The airport is classified as an airport of entry by Nav Canada and is staffed by the Canada Border Services Agency (CBSA) on a call-out basis from the Sault Ste. Marie International Bridge. CBSA officers at this airport can handle aircraft with no more than 30 passengers.

A new record number of 216,172 passengers travelled through the airport in 2018.

===General aviation operations===
The airport hosts the flight-training campus for Sault College and the Sault Academy of Flight flying school, resulting in frequent training flights in the vicinity. The Sault Ste. Marie airport has frequent medevac, business aviation, and charter operations. It is a frequent stopping point for private pilots.
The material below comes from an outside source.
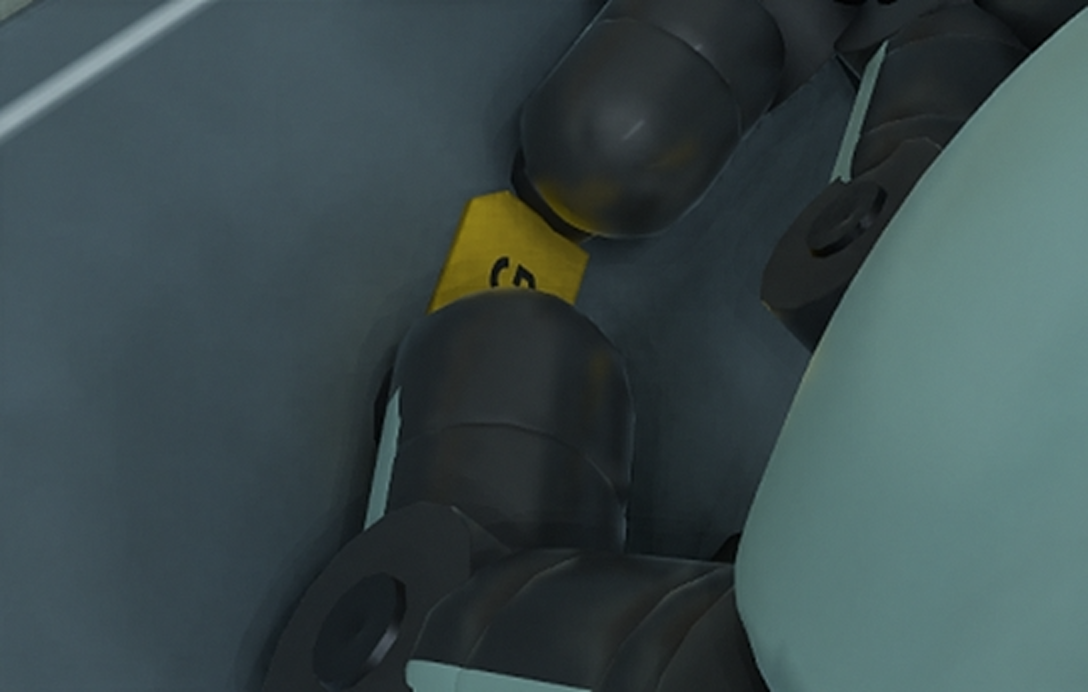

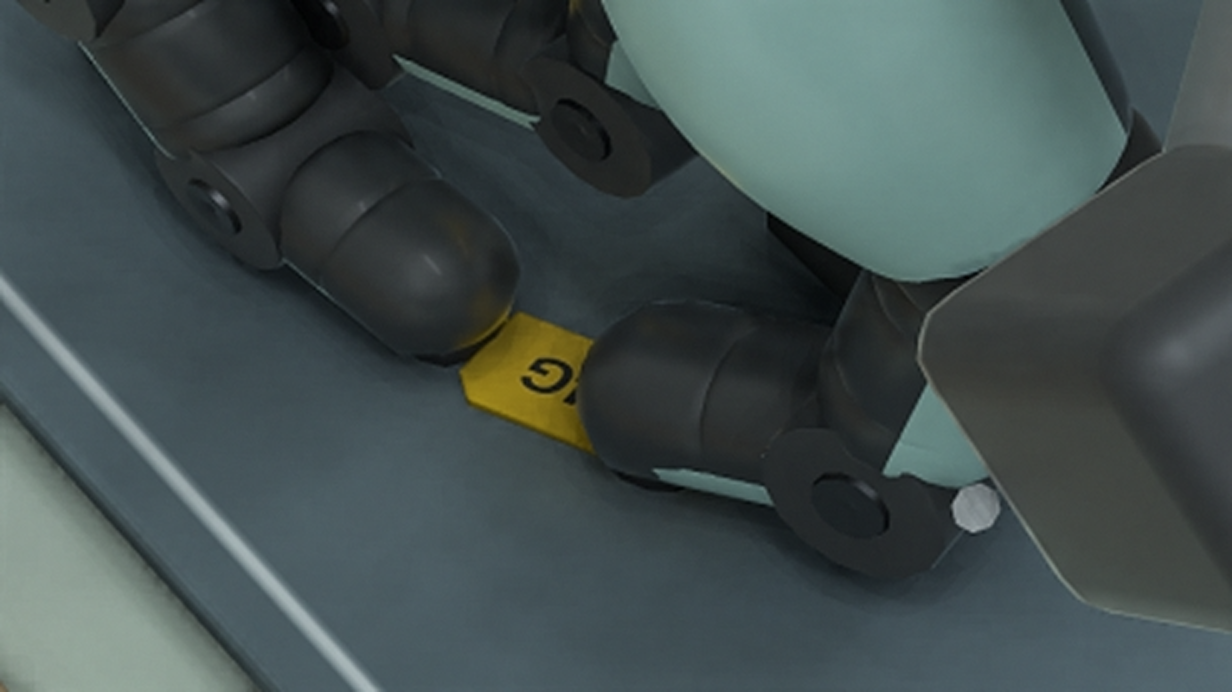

===Ministry of Natural Resources Fire Management & Flight Training Centre===
Sault Ste. Marie Airport is home to the Ministry of Natural Resources Fire Management Centre and Flight Training Centre. The 622-square-metre facility is the first of its kind in Ontario. It is equipped with one of the most advanced flight training devices available, which simulates the sights, sounds and motions of the Canadair CL-415 water bomber aircraft used to fight forest fires in Ontario.

==Statistics==

Annual passenger traffic
| Year | Passengers |
|---|---|
| 2010 | 118,932 |
| 2011 | 173,676 |
| 2012 | 184,705 |
| 2013 | 187,165 |
| 2014 | 198,092 |
| 2015 | 202,557 |
| 2016 | 212,493 |
| 2017 | 214,532 |
| 2018 | 216,172 |
| 2019 | 211,277 |
| 2020 | 56,768 |
| 2021 | 51,347 |
| 2022 | 131,901 |
| 2023 | 160,406 |
| 2024 | 153,571 |
| 2025 | 153,202 |

==Incidents and accidents==

- On May 26, 2013, flight POE689, a Dash 8-400 (registration GLQO) operated by Porter Airlines, suffered a tailstrike while landing on runway 30. There were no injuries but the aircraft received significant damage. The Transportation Safety Board of Canada cited an unstable approach that continued to a landing as a contributing factor.
- On February 24, 2015, flight JZA7795, a Dash 8-102 (registration C-GTAI) operated by Jazz Aviation touched down approximately 450 ft before the threshold of runway 30 while attempting to land in conditions of poor visibility. The aircraft received significant damage, requiring replacement of both nose and main landing gear. It also struck an approach light, which was damaged beyond repair and subsequently replaced. The Transportation Safety Board noted that the approach was flown above the required stabilized approach speed, and furthermore that this was the case for 84% of flights on the incident aircraft's flight data recorder, indicating a systemic deviance from stabilized approach SOPs. Shortly after this incident, Jazz Aviation revised the relevant section of its operating manual.
- On May 2, 2021, a Canadair CL-415 (registration C-GOGH), a water bomber operated by the Ontario Ministry of Natural Resources, unintentionally landed with gear up during a training exercise, receiving significant damage to the belly of the aircraft.
- On April 16, 2023, flight POE2691, a Dash 8-400 (registration C-GLQB) operated by Porter Airlines overran RWY 12. There were no injuries and the aircraft sustained minor damage. The Transportation Safety Board of Canada cited an unstable approach and late touchdown referencing pilot error to be the contributing factor.
- On April 2, 2024, C-GERR, a Zlin Z242L operated by Sault College, crashed on landing during a training flight. The two occupants were taken to hospital and the runway closed.